Neill draws a distinction between selling and joint-problem solving:

  • When you give someone a recommendation or proposal, you’re selling. They’re buying. You’re forcing them into an evaluative, yes/no mode.
  • When you give someone your “best current thinking” on a problem’s solution, you’re inviting them to collaborate with you to build on that thinking and solve the problem together. This sets up what Grant describes as “good fights” – debates with constructive conflict and conscious complexification focused on how, ideas, and not people.

 

Why you might be wrong

 

  1. The information was there, but you didn’t see it.
  2. The information was not there for you to see.
  3. The information was not there for anyone to see.

 

Get others to help you see

Get at the available, but missed information the same way whether your biases kept you from seeing it or it just wasn’t available to you. Get help from people with different perspectives who see things differently or see different things than you do – what Grant calls a “challenge network.”

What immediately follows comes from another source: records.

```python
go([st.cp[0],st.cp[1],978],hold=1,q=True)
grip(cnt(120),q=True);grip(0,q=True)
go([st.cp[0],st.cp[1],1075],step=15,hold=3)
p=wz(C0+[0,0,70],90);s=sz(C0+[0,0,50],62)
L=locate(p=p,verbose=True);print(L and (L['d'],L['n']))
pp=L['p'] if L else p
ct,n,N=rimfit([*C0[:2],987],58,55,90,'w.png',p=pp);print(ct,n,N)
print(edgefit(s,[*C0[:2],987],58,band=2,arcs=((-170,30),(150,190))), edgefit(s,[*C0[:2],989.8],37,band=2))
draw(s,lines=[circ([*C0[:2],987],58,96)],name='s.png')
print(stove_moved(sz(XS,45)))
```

This is where giving them the psychological safety to disagree and Neill’s joint-problem solving approach are so valuable.

 

  1. Start with a hypothesis/your best current thinking with all your ignorance and biases (me.)
  2. Seek others’ perspectives and new information (you.)
  3. Ratchet up the best current thinking together (we.)

 

This requires confident humility. Even better than being right is the joy of being wrong when a subordinate disagrees with you because that’s one more way to bring out others’ self-confidence and build relationships as depicted in this wonderful Heineken video about opening perspectives.

 

Run experiments and ask questions to uncover new information

At Procter & Gamble we’d run a base media plan in 24 of the 26 markets, double the amount in one market, and run no media in the last market. We knew we were wrong in at least two markets and used the comparative business results to figure out which, adjust our plans as warranted, and start all over.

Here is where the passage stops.